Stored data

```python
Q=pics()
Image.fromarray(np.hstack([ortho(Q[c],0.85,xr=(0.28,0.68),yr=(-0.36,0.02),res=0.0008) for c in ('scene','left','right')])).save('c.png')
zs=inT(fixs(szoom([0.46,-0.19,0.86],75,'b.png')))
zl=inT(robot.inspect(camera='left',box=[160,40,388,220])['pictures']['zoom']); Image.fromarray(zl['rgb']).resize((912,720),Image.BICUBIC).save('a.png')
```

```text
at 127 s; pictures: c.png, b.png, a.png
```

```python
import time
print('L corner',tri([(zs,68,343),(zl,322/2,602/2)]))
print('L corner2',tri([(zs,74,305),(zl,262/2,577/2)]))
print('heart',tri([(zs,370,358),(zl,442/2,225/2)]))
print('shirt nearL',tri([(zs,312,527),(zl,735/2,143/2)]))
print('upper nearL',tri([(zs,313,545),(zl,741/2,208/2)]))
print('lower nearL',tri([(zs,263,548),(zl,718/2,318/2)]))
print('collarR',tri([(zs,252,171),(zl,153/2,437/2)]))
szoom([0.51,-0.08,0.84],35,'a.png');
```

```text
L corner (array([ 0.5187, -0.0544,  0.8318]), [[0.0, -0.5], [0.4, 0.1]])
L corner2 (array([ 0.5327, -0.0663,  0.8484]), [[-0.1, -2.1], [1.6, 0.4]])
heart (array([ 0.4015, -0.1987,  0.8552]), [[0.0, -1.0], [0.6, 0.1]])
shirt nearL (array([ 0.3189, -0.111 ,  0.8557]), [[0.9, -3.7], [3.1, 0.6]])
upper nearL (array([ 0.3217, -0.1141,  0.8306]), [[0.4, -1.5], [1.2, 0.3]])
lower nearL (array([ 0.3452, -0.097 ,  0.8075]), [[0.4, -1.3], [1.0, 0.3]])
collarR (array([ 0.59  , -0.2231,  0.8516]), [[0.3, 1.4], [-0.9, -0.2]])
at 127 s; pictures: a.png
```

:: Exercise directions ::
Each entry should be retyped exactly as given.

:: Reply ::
```python
Q=pics()
Image.fromarray(np.hstack([ortho(Q[c],0.85,xr=(0.28,0.68),yr=(-0.36,0.02),res=0.0008) for c in ('scene','left','right')])).save('c.png')
zs=inT(fixs(szoom([0.46,-0.19,0.86],75,'b.png')))
zl=inT(robot.inspect(camera='left',box=[160,40,388,220])['pictures']['zoom']); Image.fromarray(zl['rgb']).resize((912,720),Image.BICUBIC).save('a.png')
```

```text
at 127 s; pictures: c.png, b.png, a.png
```

```python
import time
print('L corner',tri([(zs,68,343),(zl,322/2,602/2)]))
print('L corner2',tri([(zs,74,305),(zl,262/2,577/2)]))
print('heart',tri([(zs,370,358),(zl,442/2,225/2)]))
print('shirt nearL',tri([(zs,312,527),(zl,735/2,143/2)]))
print('upper nearL',tri([(zs,313,545),(zl,741/2,208/2)]))
print('lower nearL',tri([(zs,263,548),(zl,718/2,318/2)]))
print('collarR',tri([(zs,252,171),(zl,153/2,437/2)]))
szoom([0.51,-0.08,0.84],35,'a.png');
```

```text
L corner (array([ 0.5187, -0.0544,  0.8318]), [[0.0, -0.5], [0.4, 0.1]])
L corner2 (array([ 0.5327, -0.0663,  0.8484]), [[-0.1, -2.1], [1.6, 0.4]])
heart (array([ 0.4015, -0.1987,  0.8552]), [[0.0, -1.0], [0.6, 0.1]])
shirt nearL (array([ 0.3189, -0.111 ,  0.8557]), [[0.9, -3.7], [3.1, 0.6]])
upper nearL (array([ 0.3217, -0.1141,  0.8306]), [[0.4, -1.5], [1.2, 0.3]])
lower nearL (array([ 0.3452, -0.097 ,  0.8075]), [[0.4, -1.3], [1.0, 0.3]])
collarR (array([ 0.59  , -0.2231,  0.8516]), [[0.3, 1.4], [-0.9, -0.2]])
at 127 s; pictures: a.png
```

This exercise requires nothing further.